"The DAOS parallel filesystem has a strong IO500 presence, holding positions 1 (Argonne) and 2 (LRZ) in the current Production SC25 list. The two, according to HPE, combined have four times the storage benchmark score of the next 30 storage systems. DAOS also appears at number 13 (Zuse Institute, Berlin), and 17 (China Telecom Research Institute). The software appears more often in the full IO500 list, with 16 of the top 30 submissions using DAOS, and 26 of the top 45 being DAOS devotees."
"But DAOS is widespread, with 15 to 20+ production systems in active use. For its use to spread, it has to demonstrate, we understand, significantly better storage IO performance than competing software, meaning supporting more processing cores and delivering higher bandwidth. DAOS is open-source code and no single parallel processing storage system supplier is reliant on it. HPE has its ClusterStor as well as DAOS. DDN has its Lustre software, and VAST and WEKA each have their own software."
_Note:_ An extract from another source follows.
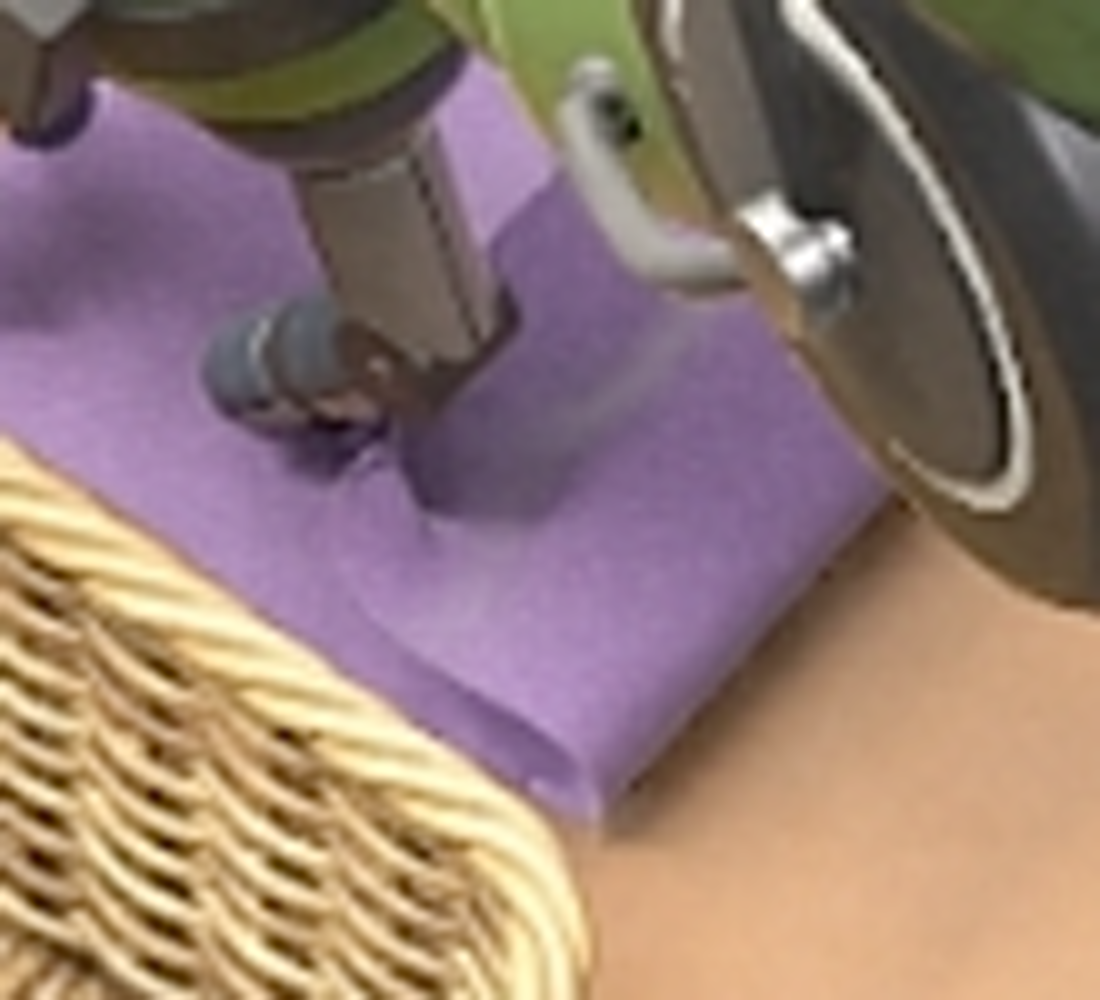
"The IO500 measures storage IO performance while the TOP500 rates pure supercomputer power. Nvidia GPU systems are appearing in it, with the number 17 position held by CHIE-4, a DGX B200 system. Nvidia-based systems also appear at positions 17, 22, 24, 29, 30, and 32. AMD GPU systems are also appearing. Enakta Labs co-founder Denis Nuja reckons that in supercomputers, "Lustre is still pretty much number one. ... I haven't seen a GPFS (Storage Scale) system in a long time.""
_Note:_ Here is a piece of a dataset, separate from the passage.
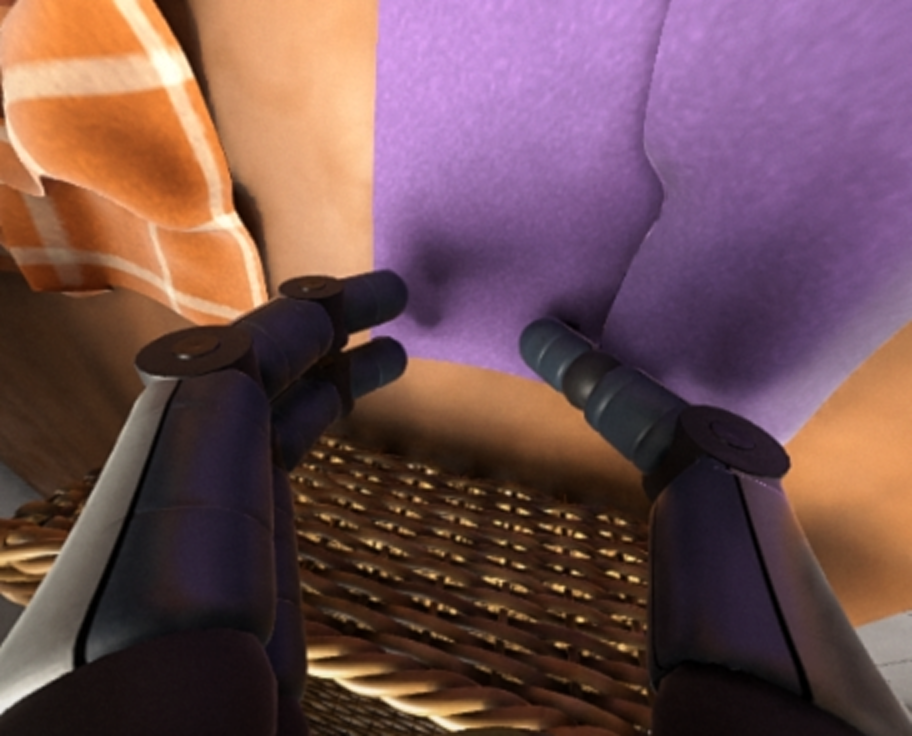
DAOS holds multiple top IO500 positions and powers numerous production systems, including top ranks in both full and 10-node lists. The software is open source and shows strong benchmark leadership, but broader market growth requires demonstrable advantages in storage IO for AI and GPU-centric workloads. Competing solutions such as ClusterStor, Lustre, VAST, and WEKA remain available and adopted. Rising Nvidia and AMD GPU systems in TOP500 rankings increase demand for storage that scales to more processing cores and provides higher bandwidth tailored to modern AI-focused supercomputing environments.